Dutch-language LGBT-related magazine

Expreszo-logo

Expreszo is the only magazine for lesbian, gay, bisexual and transgender youth in the Netherlands and Flanders. The magazine is published bi-monthly.

==The philosophy==
The name Expreszo does not refer to espresso. It is a combination of two Dutch words, Expres and Zo which would roughly be translated into English as On Purpose Like This. The name was invented by Peter Zwaal, who was the magazine's first editor-in-chief, though initially there was no such function as the magazine was made by an editorial collective. The name refers to the questions gay, lesbian, bisexual and transgender youths are confronted with when they decide to be open about their sexual identity. The Expreszo staff claim that there is no need for questions since there already are answers, saying "we're young, we're queer and there is nothing bad about that". This positive attitude from some gay and lesbian youths needed to be shared with other members of their generation who still struggled with their sexual identity.

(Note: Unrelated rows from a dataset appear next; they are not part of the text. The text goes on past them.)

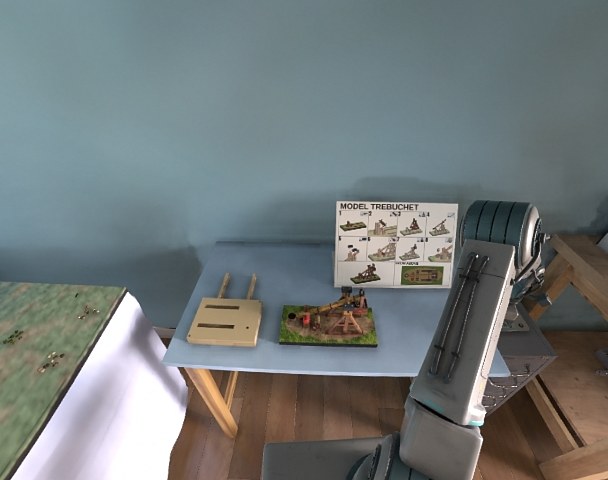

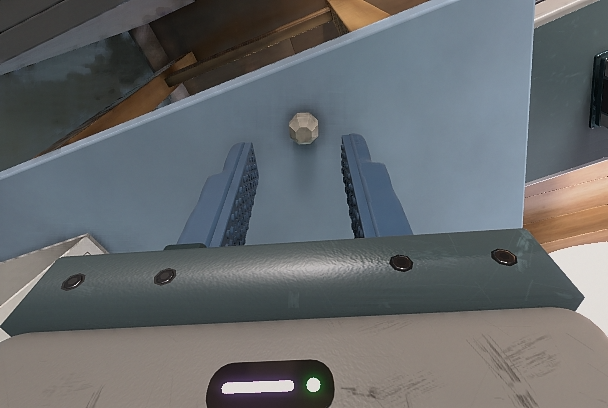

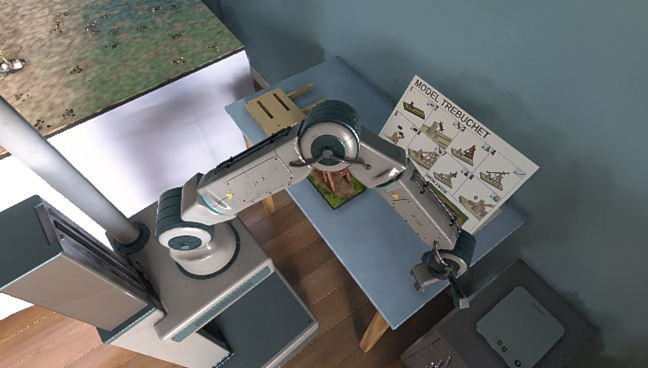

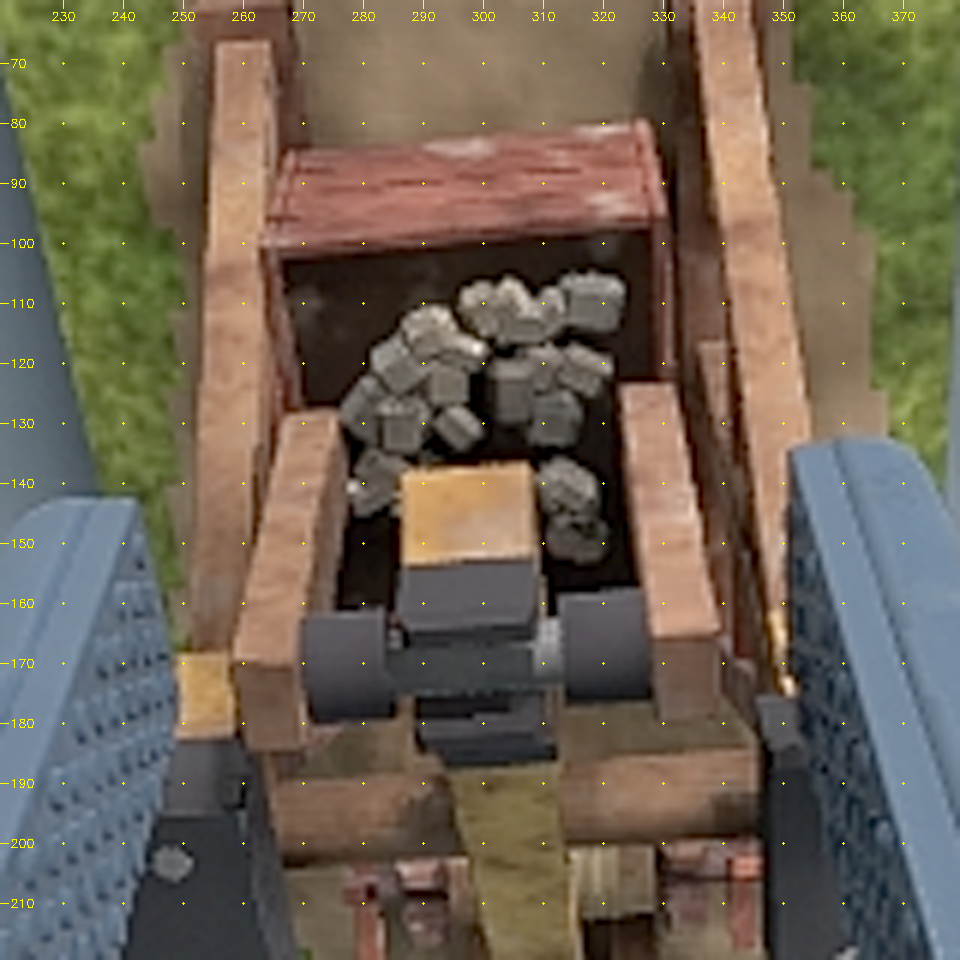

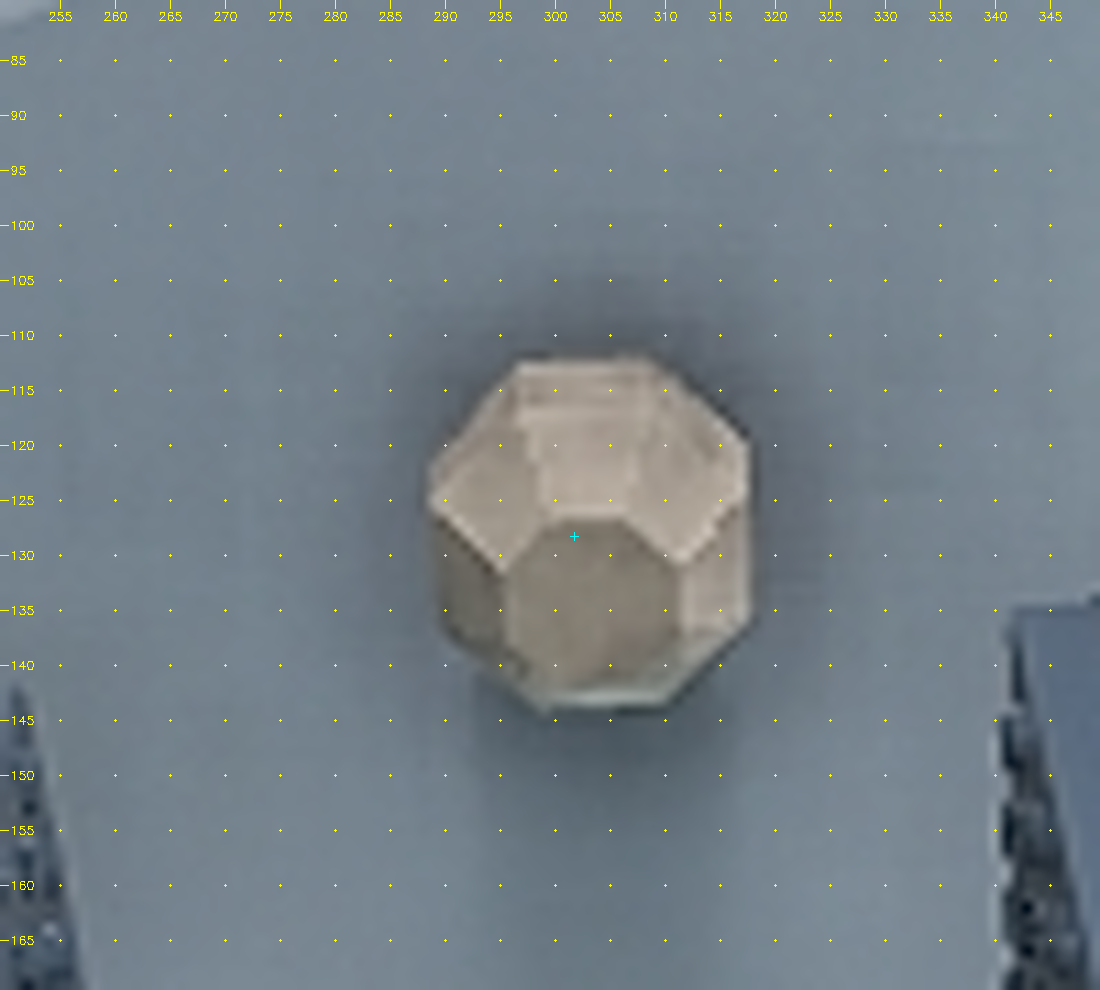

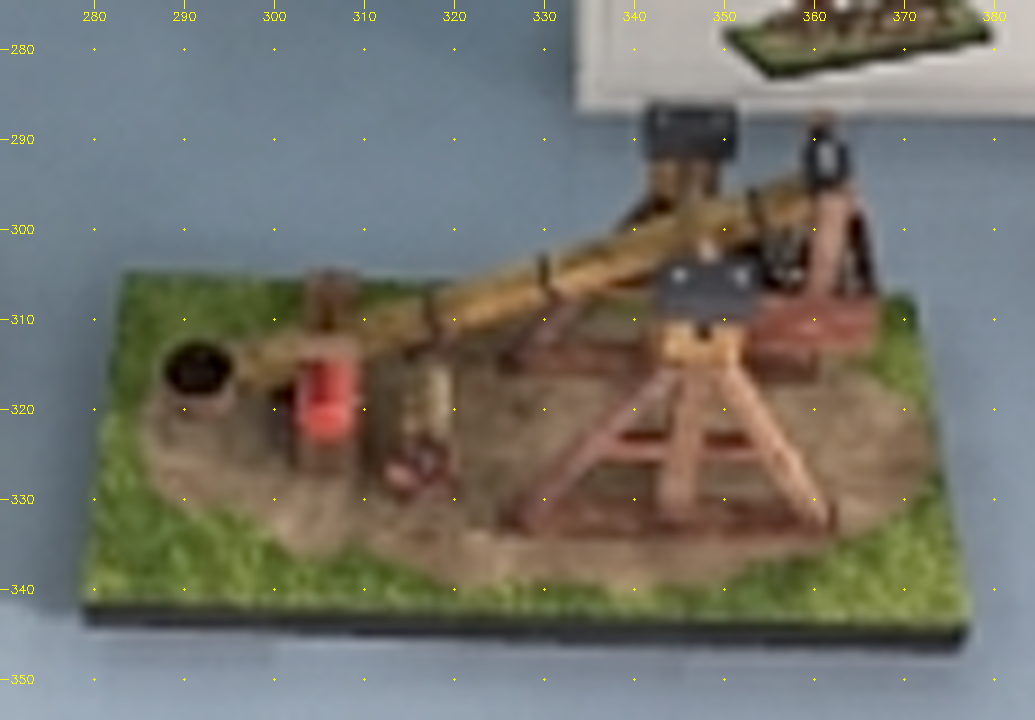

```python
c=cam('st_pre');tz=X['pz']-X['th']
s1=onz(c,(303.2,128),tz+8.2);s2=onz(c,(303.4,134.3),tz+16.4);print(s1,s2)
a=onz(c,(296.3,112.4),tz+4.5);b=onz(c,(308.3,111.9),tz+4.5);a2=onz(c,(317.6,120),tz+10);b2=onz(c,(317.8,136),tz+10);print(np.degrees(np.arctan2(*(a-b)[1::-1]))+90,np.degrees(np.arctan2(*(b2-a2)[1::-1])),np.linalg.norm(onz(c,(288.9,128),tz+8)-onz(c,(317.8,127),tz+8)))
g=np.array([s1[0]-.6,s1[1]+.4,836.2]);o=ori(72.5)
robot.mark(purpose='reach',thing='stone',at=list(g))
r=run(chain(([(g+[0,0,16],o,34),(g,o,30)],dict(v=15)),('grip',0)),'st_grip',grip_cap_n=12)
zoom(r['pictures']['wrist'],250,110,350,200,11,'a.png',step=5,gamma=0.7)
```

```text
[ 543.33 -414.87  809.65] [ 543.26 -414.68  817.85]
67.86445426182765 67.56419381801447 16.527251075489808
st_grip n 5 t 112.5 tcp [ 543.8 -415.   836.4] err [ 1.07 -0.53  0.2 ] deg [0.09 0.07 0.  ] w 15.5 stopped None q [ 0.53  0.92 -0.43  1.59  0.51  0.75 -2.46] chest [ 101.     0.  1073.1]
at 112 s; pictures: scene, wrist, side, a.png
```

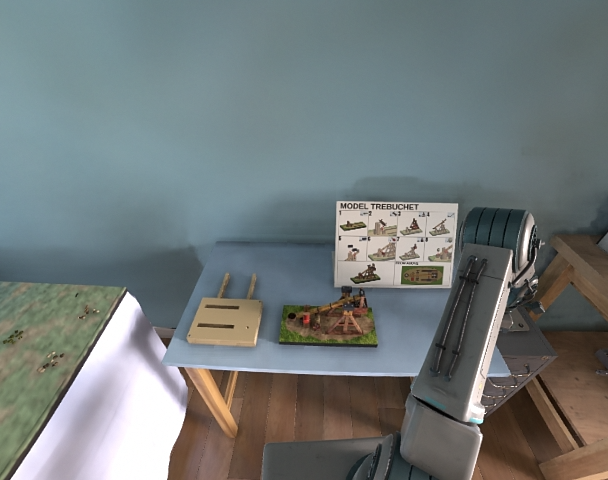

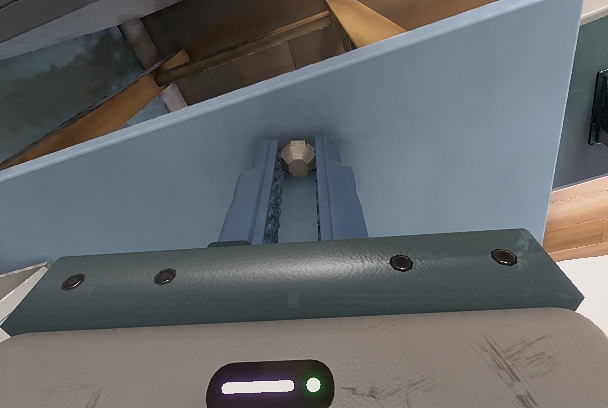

The magazine Expreszo claims to give the readers the role models that they lack in daily life. The editors also write about serious issues. Coming out of the closet is a continuing story — and unfortunately HIV/AIDS is too. Besides that, while legal emancipation has come to a good ending in civil marriage and adoption rights for gays and lesbians in the Netherlands (2001) and Belgium (2003) and things have changed in society, intolerance from other (religious) minority groups towards gays and lesbians is still a big issue in the Netherlands.

Expreszo ran a poster campaign (Aisha is Cool / Ahmed is Cool, 2004) with kissing Muslim boys and girls. The campaign received a lot of media attention.

In order to get attention for the position of gay youth in highschools Expreszo (in co-operation with COC Netherlands) ran a project PinkQuest, resulting in a magazine Put da Cool back into School, distributed in most high schools in the country. Dutch MPs asked questions about the publication, which was co-funded by the Dutch Ministry of Education, Culture and Science, since a lot of "black" and Christian schools refused to hand out the magazine to their students.

==About the publisher and editors==
Expreszo was established in 1998. It is claimed to be made for, and made by young people; for this reason, staff turnover is frequent. Over 40 staff members are involved in making the magazine, maintaining the website, and running the organization. This includes editors, desktop publishers, photographers, and other staff members. In spite of being a purely volunteer organization, they claim to have reached a professional standard.

In 1991, 1995 and 2001, the lack of funds seriously threatened the magazine in its existence. In 1995, the publisher, the Stichting Hoezo (Foundation), joined COC Netherlands, the largest lesbian and gay association in the Netherlands. COC boardmembers from 1995 formed the board of Hoezo/Expreszol further, COC Netherlands funded the magazine between 1995 and 2001. A benefit/rescue party in December 2001 gave new energy to the editorial staff. COC funding stopped, but with a new format (e.g. size, full color) the board and staff managed to boost sales and advertisement. For the first time Expreszo started making a profit.

A statute ensures that the editorial staff of Expreszo is independent in their writing; it is also independent from COC.

==Production and distribution==
- The magazine was started as a newsletter from the Rotterdam gay youth group Apollo. After a few years, most readers and subscribers were outside the Rotterdam region. In 1990, it was decided to distribute the newsletter through bookshops all over the Netherlands (by Betapress). In 1999, distribution started in Belgium (by AMPnet).
- Expreszo is published six times a year. (It was published quarterly until 1994, 10 times a year in 1995, and 6 times a year starting in 1996.)
- The makers of Expreszo are all volunteers - mostly students.
- Expreszo is for sale in over 1,000 bookshops in Belgium and the Netherlands.